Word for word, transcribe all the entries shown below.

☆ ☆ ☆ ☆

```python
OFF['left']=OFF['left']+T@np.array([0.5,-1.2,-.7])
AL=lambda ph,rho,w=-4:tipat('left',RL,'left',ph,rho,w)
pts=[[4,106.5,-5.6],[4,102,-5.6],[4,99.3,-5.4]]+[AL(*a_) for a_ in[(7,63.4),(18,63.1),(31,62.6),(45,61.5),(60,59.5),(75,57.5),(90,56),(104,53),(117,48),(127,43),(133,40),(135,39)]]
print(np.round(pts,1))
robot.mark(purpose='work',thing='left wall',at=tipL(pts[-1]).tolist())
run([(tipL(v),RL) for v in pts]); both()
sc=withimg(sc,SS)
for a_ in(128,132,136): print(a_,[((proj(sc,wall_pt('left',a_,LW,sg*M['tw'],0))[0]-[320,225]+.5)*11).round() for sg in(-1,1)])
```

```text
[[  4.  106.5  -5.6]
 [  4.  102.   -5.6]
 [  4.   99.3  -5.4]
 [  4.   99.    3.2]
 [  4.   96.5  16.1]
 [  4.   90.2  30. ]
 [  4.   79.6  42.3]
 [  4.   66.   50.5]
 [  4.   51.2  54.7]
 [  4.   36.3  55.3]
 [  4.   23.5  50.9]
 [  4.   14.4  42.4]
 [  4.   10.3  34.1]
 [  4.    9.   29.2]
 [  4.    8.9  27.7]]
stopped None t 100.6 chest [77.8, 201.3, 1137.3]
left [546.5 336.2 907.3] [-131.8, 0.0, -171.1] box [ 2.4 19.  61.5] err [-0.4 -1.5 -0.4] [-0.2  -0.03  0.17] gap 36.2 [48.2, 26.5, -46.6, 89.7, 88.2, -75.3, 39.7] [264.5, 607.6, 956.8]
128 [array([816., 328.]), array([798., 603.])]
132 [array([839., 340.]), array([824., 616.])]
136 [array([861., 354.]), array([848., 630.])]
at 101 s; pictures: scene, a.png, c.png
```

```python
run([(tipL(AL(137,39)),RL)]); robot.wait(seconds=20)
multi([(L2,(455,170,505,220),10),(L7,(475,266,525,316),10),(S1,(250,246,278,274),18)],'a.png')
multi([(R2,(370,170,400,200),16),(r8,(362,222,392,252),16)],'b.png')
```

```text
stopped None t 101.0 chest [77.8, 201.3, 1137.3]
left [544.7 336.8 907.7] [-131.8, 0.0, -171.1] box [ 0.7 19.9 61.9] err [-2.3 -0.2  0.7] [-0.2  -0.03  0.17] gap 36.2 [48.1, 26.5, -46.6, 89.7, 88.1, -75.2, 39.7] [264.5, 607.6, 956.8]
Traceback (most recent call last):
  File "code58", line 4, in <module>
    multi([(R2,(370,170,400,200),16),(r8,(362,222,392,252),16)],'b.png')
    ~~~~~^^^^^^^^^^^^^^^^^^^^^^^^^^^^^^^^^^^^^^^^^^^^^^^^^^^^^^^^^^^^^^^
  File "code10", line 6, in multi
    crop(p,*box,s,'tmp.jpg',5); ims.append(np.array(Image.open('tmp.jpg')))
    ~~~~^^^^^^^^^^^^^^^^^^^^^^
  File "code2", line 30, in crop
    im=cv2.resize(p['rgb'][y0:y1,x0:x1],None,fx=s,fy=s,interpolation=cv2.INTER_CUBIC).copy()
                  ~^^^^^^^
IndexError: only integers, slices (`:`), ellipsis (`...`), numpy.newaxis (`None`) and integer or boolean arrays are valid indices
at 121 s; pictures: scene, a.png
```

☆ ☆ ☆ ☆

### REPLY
```python
OFF['left']=OFF['left']+T@np.array([0.5,-1.2,-.7])
AL=lambda ph,rho,w=-4:tipat('left',RL,'left',ph,rho,w)
pts=[[4,106.5,-5.6],[4,102,-5.6],[4,99.3,-5.4]]+[AL(*a_) for a_ in[(7,63.4),(18,63.1),(31,62.6),(45,61.5),(60,59.5),(75,57.5),(90,56),(104,53),(117,48),(127,43),(133,40),(135,39)]]
print(np.round(pts,1))
robot.mark(purpose='work',thing='left wall',at=tipL(pts[-1]).tolist())
run([(tipL(v),RL) for v in pts]); both()
sc=withimg(sc,SS)
for a_ in(128,132,136): print(a_,[((proj(sc,wall_pt('left',a_,LW,sg*M['tw'],0))[0]-[320,225]+.5)*11).round() for sg in(-1,1)])
```

```text
[[  4.  106.5  -5.6]
 [  4.  102.   -5.6]
 [  4.   99.3  -5.4]
 [  4.   99.    3.2]
 [  4.   96.5  16.1]
 [  4.   90.2  30. ]
 [  4.   79.6  42.3]
 [  4.   66.   50.5]
 [  4.   51.2  54.7]
 [  4.   36.3  55.3]
 [  4.   23.5  50.9]
 [  4.   14.4  42.4]
 [  4.   10.3  34.1]
 [  4.    9.   29.2]
 [  4.    8.9  27.7]]
stopped None t 100.6 chest [77.8, 201.3, 1137.3]
left [546.5 336.2 907.3] [-131.8, 0.0, -171.1] box [ 2.4 19.  61.5] err [-0.4 -1.5 -0.4] [-0.2  -0.03  0.17] gap 36.2 [48.2, 26.5, -46.6, 89.7, 88.2, -75.3, 39.7] [264.5, 607.6, 956.8]
128 [array([816., 328.]), array([798., 603.])]
132 [array([839., 340.]), array([824., 616.])]
136 [array([861., 354.]), array([848., 630.])]
at 101 s; pictures: scene, a.png, c.png
```

```python
run([(tipL(AL(137,39)),RL)]); robot.wait(seconds=20)
multi([(L2,(455,170,505,220),10),(L7,(475,266,525,316),10),(S1,(250,246,278,274),18)],'a.png')
multi([(R2,(370,170,400,200),16),(r8,(362,222,392,252),16)],'b.png')
```

```text
stopped None t 101.0 chest [77.8, 201.3, 1137.3]
left [544.7 336.8 907.7] [-131.8, 0.0, -171.1] box [ 0.7 19.9 61.9] err [-2.3 -0.2  0.7] [-0.2  -0.03  0.17] gap 36.2 [48.1, 26.5, -46.6, 89.7, 88.1, -75.2, 39.7] [264.5, 607.6, 956.8]
Traceback (most recent call last):
  File "code58", line 4, in <module>
    multi([(R2,(370,170,400,200),16),(r8,(362,222,392,252),16)],'b.png')
    ~~~~~^^^^^^^^^^^^^^^^^^^^^^^^^^^^^^^^^^^^^^^^^^^^^^^^^^^^^^^^^^^^^^^
  File "code10", line 6, in multi
    crop(p,*box,s,'tmp.jpg',5); ims.append(np.array(Image.open('tmp.jpg')))
    ~~~~^^^^^^^^^^^^^^^^^^^^^^
  File "code2", line 30, in crop
    im=cv2.resize(p['rgb'][y0:y1,x0:x1],None,fx=s,fy=s,interpolation=cv2.INTER_CUBIC).copy()
                  ~^^^^^^^
IndexError: only integers, slices (`:`), ellipsis (`...`), numpy.newaxis (`None`) and integer or boolean arrays are valid indices
at 121 s; pictures: scene, a.png
```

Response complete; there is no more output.